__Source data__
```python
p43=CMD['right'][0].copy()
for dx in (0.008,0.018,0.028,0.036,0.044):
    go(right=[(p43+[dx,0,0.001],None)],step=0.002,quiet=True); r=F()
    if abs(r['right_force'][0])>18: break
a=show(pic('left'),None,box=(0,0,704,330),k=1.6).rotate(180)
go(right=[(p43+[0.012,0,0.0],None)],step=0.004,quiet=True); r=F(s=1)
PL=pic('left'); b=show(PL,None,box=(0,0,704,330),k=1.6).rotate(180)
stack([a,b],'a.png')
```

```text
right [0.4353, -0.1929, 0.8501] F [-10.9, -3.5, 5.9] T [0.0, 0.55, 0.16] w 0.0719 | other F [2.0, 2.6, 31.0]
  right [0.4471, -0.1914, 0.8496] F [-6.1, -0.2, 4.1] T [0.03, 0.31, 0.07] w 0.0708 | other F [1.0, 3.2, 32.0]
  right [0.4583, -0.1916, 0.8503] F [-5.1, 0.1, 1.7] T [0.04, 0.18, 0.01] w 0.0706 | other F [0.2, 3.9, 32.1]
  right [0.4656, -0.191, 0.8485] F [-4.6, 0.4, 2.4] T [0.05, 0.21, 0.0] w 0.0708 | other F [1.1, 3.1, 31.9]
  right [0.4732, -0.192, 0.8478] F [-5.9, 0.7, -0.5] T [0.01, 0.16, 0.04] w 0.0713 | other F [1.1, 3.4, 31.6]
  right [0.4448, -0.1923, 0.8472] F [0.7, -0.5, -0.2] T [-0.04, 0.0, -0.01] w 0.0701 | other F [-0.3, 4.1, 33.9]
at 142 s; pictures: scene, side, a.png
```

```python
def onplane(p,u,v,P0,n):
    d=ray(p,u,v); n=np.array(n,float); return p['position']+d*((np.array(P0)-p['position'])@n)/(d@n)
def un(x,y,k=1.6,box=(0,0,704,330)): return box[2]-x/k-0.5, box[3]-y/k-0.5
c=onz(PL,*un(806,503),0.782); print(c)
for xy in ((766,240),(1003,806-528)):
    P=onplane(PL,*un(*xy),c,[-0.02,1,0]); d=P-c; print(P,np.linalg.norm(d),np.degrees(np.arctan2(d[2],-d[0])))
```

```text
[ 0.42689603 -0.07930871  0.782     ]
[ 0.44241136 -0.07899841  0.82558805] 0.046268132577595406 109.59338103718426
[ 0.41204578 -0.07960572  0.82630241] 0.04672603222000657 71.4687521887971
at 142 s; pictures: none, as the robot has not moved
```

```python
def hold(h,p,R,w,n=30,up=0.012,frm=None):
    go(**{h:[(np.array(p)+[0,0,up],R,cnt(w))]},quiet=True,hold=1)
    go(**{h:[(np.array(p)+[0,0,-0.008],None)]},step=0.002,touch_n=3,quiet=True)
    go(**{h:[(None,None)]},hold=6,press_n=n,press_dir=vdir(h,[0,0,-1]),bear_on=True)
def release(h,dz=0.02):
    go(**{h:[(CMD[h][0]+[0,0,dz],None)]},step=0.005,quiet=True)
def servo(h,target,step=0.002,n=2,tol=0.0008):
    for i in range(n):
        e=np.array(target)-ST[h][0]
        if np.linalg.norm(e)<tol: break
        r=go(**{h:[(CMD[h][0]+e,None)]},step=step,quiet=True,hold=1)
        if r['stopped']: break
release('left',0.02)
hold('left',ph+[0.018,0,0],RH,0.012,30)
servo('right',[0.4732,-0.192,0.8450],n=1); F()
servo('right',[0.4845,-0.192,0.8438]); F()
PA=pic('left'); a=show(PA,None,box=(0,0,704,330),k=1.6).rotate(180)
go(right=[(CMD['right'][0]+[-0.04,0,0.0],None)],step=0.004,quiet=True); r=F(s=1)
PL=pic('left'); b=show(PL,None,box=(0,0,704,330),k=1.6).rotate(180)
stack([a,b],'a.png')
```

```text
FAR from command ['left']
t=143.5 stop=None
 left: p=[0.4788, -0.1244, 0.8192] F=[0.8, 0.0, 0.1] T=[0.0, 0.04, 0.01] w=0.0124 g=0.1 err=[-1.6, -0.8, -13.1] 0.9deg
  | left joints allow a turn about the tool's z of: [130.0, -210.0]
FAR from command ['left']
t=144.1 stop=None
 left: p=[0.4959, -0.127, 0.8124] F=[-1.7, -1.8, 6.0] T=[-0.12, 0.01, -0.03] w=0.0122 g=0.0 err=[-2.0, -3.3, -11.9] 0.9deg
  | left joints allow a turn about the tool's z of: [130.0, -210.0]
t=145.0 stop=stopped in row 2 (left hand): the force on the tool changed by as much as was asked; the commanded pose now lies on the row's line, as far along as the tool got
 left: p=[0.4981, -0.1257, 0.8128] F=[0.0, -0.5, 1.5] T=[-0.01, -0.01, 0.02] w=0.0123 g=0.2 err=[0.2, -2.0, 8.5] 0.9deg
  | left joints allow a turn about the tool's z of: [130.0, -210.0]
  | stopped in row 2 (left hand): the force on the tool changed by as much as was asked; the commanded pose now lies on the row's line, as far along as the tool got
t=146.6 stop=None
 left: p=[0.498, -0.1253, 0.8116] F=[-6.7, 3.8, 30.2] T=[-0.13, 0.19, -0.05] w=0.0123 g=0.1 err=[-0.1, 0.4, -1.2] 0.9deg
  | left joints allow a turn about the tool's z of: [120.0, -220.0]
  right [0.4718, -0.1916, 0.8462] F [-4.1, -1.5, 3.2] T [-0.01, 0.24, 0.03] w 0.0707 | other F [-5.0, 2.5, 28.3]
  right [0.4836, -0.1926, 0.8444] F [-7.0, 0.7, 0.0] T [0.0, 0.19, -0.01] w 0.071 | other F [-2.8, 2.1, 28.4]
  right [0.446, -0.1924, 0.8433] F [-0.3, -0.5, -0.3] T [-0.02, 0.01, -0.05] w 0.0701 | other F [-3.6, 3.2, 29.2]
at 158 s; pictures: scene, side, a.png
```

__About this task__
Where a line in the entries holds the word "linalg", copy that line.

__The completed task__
    P=onplane(PL,*un(*xy),c,[-0.02,1,0]); d=P-c; print(P,np.linalg.norm(d),np.degrees(np.arctan2(d[2],-d[0])))
        if np.linalg.norm(e)<tol: break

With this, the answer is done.